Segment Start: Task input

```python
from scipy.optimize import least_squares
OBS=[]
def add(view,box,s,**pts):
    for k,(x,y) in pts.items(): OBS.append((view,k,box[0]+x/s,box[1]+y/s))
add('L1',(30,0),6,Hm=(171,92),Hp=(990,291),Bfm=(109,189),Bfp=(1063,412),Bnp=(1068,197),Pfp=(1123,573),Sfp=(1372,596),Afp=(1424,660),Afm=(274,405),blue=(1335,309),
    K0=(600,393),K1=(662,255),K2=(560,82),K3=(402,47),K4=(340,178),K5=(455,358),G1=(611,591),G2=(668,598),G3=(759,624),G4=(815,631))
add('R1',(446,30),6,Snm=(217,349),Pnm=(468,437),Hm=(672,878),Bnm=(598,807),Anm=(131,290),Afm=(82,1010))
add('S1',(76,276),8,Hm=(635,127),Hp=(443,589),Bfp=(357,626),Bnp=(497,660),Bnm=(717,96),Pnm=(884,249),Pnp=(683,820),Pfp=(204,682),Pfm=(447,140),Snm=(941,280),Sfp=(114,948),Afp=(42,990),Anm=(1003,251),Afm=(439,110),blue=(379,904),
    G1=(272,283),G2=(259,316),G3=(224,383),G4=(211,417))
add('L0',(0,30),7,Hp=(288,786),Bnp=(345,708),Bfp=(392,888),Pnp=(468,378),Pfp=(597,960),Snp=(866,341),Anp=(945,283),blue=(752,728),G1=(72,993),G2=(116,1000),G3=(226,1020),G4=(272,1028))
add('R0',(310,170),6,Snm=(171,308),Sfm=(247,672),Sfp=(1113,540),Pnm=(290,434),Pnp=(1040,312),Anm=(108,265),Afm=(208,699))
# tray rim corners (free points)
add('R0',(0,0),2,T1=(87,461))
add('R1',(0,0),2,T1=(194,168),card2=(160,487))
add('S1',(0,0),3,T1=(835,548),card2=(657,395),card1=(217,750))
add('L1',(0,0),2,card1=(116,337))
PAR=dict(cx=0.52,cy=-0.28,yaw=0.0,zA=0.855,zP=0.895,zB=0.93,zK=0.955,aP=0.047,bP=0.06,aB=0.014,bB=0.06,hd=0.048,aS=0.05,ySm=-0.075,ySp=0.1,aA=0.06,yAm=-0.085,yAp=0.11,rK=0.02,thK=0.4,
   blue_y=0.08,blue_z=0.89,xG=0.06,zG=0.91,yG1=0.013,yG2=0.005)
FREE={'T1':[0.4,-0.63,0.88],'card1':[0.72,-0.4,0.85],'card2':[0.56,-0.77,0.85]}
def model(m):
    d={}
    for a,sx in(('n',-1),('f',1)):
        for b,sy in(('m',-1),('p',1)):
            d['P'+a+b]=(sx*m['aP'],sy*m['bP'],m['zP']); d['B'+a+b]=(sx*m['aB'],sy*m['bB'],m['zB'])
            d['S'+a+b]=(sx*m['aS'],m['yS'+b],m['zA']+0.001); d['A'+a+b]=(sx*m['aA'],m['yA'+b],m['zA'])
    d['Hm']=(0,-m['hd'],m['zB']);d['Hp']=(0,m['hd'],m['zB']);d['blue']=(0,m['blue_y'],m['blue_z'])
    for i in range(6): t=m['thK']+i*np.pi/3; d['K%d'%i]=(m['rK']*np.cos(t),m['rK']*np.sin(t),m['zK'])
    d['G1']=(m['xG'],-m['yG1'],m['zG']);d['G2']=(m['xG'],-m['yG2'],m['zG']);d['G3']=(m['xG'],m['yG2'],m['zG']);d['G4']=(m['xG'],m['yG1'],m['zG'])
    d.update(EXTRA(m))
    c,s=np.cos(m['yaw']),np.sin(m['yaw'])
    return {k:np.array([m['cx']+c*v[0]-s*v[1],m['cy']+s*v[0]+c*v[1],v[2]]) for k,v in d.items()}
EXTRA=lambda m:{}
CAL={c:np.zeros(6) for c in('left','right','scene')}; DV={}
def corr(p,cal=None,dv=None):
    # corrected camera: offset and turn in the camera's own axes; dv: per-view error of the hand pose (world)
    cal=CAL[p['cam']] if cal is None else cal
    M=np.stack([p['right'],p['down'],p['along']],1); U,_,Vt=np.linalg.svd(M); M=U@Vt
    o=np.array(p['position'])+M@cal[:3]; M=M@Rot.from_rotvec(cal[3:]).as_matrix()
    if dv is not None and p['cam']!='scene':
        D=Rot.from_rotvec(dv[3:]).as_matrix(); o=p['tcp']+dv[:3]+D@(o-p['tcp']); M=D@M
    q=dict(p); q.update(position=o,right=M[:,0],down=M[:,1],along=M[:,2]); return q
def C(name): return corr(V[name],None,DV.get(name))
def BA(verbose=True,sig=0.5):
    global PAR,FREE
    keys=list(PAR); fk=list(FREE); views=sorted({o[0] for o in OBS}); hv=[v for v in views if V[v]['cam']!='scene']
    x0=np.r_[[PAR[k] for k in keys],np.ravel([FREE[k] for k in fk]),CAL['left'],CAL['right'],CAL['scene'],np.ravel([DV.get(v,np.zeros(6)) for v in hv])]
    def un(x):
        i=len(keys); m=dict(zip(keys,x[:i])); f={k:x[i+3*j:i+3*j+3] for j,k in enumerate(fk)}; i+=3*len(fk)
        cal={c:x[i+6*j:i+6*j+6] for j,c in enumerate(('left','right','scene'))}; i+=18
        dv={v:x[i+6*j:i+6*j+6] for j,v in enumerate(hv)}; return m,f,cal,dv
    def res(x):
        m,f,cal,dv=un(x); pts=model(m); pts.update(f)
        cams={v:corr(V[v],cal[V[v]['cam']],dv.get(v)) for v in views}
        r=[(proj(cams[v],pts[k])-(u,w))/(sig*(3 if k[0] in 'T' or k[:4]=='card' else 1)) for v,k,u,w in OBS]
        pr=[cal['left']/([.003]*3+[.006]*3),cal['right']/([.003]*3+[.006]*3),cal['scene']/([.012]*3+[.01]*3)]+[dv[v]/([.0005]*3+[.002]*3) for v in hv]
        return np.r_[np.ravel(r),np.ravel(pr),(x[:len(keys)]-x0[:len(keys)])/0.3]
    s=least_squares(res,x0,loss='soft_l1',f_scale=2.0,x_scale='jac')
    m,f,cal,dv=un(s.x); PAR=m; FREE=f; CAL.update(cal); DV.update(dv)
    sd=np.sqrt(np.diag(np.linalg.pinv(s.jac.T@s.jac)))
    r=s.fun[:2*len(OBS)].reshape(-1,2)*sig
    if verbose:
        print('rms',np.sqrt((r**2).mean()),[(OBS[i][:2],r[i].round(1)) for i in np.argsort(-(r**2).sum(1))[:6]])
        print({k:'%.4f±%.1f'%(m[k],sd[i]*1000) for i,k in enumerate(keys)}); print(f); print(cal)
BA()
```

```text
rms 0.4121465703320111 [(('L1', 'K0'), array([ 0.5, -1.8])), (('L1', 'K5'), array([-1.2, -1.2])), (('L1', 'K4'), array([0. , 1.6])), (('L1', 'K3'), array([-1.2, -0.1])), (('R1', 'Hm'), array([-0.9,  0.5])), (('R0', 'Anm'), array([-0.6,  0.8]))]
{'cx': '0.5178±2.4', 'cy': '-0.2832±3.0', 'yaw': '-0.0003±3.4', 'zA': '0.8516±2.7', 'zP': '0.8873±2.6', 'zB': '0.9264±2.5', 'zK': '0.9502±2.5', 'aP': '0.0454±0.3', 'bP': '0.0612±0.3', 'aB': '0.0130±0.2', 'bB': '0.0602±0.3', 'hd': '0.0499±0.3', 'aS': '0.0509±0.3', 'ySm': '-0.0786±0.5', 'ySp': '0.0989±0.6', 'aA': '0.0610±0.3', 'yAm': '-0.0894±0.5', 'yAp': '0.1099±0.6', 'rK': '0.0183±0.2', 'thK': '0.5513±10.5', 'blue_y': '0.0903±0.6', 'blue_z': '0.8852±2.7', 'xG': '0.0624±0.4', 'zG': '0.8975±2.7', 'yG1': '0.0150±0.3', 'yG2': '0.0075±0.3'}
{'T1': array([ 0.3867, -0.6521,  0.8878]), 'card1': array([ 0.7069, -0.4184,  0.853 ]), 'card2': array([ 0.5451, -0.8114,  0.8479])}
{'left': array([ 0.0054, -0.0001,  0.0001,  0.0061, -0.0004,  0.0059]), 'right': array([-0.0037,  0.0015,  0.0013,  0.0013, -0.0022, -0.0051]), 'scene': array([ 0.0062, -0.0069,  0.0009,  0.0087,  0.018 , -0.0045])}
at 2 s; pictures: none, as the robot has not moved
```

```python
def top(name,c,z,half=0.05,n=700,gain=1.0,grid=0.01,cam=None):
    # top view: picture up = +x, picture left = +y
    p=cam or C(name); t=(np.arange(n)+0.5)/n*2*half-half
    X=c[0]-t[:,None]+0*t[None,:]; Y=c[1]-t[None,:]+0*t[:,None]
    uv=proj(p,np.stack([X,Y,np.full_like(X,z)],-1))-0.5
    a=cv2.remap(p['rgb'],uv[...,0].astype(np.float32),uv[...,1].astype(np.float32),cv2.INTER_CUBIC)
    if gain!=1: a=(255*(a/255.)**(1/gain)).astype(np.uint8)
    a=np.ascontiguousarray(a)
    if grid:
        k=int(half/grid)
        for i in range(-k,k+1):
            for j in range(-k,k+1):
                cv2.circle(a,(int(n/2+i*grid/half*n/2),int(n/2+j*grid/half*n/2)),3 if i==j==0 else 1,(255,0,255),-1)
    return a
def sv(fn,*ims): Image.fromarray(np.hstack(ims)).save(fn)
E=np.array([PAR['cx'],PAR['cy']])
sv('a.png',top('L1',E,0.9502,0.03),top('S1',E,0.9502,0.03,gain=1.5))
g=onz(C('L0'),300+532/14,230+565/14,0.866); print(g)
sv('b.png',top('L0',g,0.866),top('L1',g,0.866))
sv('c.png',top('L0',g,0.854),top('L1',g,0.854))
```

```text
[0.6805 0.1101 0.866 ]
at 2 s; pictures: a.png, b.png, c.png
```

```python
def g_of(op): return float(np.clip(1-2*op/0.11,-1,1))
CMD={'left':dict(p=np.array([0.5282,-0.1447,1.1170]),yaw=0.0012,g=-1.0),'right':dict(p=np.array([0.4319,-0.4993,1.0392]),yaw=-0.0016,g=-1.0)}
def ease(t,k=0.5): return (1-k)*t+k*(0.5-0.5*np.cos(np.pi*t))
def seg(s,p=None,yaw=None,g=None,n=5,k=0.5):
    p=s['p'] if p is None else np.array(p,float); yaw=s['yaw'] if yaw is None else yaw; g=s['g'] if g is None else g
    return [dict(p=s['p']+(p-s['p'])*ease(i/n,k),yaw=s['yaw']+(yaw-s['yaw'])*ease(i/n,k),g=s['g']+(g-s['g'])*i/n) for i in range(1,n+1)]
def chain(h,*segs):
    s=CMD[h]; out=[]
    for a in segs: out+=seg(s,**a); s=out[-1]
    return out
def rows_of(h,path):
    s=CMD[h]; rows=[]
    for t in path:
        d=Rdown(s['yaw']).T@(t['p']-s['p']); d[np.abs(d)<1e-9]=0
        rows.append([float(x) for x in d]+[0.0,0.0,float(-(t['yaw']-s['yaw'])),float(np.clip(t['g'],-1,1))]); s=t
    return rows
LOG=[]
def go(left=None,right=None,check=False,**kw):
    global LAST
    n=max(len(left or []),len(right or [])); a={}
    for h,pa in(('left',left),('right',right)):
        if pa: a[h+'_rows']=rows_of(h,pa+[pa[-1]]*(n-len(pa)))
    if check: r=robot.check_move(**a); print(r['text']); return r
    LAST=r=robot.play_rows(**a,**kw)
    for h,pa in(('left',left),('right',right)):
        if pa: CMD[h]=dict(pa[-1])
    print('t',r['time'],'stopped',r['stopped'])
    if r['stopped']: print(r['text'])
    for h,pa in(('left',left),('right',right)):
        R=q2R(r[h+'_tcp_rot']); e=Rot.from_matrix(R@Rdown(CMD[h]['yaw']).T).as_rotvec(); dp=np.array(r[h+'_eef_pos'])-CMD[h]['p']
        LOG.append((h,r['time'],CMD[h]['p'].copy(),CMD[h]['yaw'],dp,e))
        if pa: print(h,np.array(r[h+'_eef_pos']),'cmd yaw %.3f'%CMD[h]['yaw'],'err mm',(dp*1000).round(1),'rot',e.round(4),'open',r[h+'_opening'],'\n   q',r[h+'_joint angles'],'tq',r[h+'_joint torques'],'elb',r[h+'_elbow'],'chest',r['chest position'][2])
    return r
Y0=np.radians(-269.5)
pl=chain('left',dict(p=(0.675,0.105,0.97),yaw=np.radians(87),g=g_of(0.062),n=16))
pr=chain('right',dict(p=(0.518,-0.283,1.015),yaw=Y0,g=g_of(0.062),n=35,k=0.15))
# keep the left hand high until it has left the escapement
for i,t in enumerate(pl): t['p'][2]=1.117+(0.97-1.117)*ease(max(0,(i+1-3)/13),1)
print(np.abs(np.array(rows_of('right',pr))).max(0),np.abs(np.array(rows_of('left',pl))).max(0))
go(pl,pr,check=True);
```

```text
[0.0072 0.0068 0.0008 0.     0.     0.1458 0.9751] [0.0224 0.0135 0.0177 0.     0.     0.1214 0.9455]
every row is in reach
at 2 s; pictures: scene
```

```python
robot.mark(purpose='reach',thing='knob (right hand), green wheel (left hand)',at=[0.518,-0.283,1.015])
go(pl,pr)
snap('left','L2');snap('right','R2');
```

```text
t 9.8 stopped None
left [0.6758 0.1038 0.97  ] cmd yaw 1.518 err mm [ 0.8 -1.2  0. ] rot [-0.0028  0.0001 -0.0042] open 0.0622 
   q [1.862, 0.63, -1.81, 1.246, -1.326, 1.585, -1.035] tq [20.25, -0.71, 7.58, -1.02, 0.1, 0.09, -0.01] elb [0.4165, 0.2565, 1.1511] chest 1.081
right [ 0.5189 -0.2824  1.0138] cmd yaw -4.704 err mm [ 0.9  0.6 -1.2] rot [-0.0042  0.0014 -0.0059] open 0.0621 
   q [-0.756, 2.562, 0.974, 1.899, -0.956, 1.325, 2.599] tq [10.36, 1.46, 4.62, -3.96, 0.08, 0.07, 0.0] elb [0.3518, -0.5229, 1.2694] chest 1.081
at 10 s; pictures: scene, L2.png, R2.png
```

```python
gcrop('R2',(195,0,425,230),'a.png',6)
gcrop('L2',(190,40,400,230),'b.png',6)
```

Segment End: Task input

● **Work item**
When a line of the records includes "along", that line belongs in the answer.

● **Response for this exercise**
    M=np.stack([p['right'],p['down'],p['along']],1); U,_,Vt=np.linalg.svd(M); M=U@Vt
    q=dict(p); q.update(position=o,right=M[:,0],down=M[:,1],along=M[:,2]); return q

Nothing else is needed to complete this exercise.